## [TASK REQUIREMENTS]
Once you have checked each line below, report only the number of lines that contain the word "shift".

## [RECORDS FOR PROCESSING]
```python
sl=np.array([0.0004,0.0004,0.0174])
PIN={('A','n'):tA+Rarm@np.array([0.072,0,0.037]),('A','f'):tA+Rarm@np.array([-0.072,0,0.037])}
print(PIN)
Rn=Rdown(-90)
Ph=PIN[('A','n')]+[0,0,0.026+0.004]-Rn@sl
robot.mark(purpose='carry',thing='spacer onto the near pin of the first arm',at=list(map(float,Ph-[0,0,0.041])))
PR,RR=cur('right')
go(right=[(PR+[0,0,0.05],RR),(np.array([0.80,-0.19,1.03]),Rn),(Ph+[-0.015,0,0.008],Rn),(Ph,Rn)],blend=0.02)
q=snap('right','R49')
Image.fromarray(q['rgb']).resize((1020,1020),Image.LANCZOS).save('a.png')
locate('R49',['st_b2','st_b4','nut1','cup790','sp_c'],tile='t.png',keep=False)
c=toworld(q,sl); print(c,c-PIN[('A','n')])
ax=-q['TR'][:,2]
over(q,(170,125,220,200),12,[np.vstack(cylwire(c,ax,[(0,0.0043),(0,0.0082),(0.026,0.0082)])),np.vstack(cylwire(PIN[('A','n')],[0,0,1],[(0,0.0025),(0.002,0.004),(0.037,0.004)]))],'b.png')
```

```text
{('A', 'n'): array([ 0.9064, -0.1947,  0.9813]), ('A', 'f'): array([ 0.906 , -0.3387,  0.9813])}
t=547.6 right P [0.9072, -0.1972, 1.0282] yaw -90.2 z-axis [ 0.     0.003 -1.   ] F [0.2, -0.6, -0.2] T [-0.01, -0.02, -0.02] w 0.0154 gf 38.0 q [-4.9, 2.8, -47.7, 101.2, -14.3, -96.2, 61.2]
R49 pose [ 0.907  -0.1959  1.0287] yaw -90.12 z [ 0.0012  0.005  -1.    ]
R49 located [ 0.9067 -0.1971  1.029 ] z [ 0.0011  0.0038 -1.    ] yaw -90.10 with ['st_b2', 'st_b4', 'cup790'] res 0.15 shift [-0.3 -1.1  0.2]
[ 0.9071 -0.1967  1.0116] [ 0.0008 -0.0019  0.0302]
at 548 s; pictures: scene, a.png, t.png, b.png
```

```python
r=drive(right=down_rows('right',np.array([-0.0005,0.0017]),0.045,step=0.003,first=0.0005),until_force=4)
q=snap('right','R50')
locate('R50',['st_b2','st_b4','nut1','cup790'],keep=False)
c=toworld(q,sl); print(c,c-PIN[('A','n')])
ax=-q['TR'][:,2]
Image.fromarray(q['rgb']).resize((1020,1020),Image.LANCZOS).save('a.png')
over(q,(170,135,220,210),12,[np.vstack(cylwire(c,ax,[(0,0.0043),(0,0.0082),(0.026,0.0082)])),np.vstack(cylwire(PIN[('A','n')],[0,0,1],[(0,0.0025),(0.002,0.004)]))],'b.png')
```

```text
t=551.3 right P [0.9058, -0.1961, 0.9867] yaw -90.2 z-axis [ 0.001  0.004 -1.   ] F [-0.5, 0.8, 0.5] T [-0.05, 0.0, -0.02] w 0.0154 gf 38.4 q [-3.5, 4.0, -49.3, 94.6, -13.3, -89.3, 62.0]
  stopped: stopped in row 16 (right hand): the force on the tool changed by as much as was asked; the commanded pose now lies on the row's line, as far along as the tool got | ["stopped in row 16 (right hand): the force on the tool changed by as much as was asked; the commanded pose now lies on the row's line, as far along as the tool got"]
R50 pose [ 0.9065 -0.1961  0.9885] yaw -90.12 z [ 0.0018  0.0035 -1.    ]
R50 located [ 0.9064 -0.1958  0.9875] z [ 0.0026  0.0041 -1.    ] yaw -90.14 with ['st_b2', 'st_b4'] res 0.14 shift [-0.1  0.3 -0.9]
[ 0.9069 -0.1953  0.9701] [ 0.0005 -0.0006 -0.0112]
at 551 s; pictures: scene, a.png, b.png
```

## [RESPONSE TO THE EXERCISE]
2